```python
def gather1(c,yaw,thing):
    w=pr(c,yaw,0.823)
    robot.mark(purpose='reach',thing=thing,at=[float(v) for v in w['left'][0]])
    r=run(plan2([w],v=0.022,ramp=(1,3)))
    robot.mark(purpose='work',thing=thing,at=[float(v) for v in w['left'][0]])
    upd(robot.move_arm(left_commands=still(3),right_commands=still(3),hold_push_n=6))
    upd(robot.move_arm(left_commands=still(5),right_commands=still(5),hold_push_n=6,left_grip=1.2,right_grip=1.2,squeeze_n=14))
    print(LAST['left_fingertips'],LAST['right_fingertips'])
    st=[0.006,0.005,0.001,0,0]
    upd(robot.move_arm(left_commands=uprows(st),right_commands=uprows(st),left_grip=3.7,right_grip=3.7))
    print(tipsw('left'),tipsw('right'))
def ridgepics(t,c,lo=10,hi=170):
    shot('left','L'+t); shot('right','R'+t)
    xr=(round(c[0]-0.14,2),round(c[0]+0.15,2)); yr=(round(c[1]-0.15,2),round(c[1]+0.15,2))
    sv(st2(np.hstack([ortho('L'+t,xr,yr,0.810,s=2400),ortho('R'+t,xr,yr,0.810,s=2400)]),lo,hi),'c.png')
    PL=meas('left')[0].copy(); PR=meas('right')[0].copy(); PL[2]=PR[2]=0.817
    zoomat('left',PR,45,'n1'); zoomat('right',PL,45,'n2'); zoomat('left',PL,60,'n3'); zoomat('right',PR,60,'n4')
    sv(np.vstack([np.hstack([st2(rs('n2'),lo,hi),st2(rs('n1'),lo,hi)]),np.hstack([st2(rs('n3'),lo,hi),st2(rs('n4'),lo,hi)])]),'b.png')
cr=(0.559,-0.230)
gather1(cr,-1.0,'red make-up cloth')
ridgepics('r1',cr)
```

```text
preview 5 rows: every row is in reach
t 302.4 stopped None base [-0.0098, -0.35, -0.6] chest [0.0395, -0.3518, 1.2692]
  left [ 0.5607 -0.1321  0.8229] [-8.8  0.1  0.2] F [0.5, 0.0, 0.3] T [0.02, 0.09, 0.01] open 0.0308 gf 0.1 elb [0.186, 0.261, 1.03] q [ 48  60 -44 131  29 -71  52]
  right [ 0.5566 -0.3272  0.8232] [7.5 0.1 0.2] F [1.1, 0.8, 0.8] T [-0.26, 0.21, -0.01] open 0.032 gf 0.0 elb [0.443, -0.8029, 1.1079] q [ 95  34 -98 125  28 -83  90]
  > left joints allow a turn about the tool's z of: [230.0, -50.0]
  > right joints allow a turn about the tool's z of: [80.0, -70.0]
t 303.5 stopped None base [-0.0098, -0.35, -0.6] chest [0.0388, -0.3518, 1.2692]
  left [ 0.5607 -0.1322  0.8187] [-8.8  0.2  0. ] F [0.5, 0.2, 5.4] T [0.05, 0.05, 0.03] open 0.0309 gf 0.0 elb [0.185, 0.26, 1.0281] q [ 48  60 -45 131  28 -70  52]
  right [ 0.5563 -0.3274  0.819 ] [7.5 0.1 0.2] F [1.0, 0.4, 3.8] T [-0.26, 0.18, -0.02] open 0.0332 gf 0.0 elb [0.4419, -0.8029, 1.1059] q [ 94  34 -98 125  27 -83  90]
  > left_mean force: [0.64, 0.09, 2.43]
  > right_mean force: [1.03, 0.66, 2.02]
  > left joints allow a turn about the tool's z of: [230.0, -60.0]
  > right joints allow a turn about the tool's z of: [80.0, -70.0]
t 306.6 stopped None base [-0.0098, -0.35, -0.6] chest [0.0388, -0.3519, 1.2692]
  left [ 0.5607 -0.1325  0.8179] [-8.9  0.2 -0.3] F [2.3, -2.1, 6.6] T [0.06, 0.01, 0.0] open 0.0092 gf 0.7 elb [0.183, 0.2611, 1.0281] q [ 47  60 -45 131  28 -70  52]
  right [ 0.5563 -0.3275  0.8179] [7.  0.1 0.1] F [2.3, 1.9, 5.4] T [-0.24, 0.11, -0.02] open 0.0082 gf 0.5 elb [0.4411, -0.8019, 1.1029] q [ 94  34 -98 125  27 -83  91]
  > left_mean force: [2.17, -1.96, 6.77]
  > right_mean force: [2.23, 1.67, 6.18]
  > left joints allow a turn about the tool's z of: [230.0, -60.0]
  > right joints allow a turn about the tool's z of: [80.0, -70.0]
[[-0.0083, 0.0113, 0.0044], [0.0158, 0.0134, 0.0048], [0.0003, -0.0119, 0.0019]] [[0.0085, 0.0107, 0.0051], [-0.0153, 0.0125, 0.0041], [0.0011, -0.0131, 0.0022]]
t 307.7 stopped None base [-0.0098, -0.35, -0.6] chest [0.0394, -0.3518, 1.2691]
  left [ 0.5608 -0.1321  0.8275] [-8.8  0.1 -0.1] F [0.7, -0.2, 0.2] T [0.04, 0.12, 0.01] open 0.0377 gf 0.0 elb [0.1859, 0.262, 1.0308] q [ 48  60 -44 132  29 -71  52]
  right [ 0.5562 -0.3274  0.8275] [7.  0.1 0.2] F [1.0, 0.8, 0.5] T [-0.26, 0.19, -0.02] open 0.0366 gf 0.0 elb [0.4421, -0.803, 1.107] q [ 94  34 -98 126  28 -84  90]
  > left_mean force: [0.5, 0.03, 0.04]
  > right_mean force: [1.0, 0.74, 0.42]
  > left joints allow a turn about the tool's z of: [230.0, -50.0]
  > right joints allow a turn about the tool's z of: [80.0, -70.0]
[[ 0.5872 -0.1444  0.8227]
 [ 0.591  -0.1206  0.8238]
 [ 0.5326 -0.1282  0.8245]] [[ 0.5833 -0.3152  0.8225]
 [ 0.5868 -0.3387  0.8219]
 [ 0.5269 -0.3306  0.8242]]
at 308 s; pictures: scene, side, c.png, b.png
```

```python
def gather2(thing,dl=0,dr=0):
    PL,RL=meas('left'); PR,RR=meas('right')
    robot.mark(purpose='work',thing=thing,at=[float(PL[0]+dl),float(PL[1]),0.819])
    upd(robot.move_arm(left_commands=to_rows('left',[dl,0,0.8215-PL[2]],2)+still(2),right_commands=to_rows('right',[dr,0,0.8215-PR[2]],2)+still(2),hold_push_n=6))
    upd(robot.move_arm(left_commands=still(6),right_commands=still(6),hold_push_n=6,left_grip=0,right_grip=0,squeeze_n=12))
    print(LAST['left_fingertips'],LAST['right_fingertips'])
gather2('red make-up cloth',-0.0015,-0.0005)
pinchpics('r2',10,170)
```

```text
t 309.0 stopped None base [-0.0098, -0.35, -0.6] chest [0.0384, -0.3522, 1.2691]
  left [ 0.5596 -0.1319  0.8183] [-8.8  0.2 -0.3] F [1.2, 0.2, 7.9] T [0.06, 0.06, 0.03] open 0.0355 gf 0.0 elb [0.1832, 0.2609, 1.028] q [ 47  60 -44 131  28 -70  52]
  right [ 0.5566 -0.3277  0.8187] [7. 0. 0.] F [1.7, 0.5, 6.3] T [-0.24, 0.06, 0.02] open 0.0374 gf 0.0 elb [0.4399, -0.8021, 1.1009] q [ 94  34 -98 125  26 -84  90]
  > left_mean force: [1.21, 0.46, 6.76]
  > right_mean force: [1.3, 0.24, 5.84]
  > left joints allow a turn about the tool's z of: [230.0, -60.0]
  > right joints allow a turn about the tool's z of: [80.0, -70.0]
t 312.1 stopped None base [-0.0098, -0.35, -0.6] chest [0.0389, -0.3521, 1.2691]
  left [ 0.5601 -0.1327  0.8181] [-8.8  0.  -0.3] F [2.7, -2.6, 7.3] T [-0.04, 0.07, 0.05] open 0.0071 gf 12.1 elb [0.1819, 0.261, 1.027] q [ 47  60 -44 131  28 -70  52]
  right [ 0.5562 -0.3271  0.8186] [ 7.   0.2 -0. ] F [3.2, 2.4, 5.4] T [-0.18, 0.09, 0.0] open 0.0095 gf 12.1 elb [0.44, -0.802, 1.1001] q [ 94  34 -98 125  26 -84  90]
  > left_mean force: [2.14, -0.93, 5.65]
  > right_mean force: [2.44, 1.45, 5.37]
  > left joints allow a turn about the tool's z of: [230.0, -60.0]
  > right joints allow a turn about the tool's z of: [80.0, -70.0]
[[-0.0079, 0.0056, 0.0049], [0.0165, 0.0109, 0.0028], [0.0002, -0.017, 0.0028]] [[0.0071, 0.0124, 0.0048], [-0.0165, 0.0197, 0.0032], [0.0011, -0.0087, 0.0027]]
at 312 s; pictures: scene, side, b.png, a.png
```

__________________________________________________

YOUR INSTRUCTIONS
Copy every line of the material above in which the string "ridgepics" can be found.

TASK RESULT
def ridgepics(t,c,lo=10,hi=170):
ridgepics('r1',cr)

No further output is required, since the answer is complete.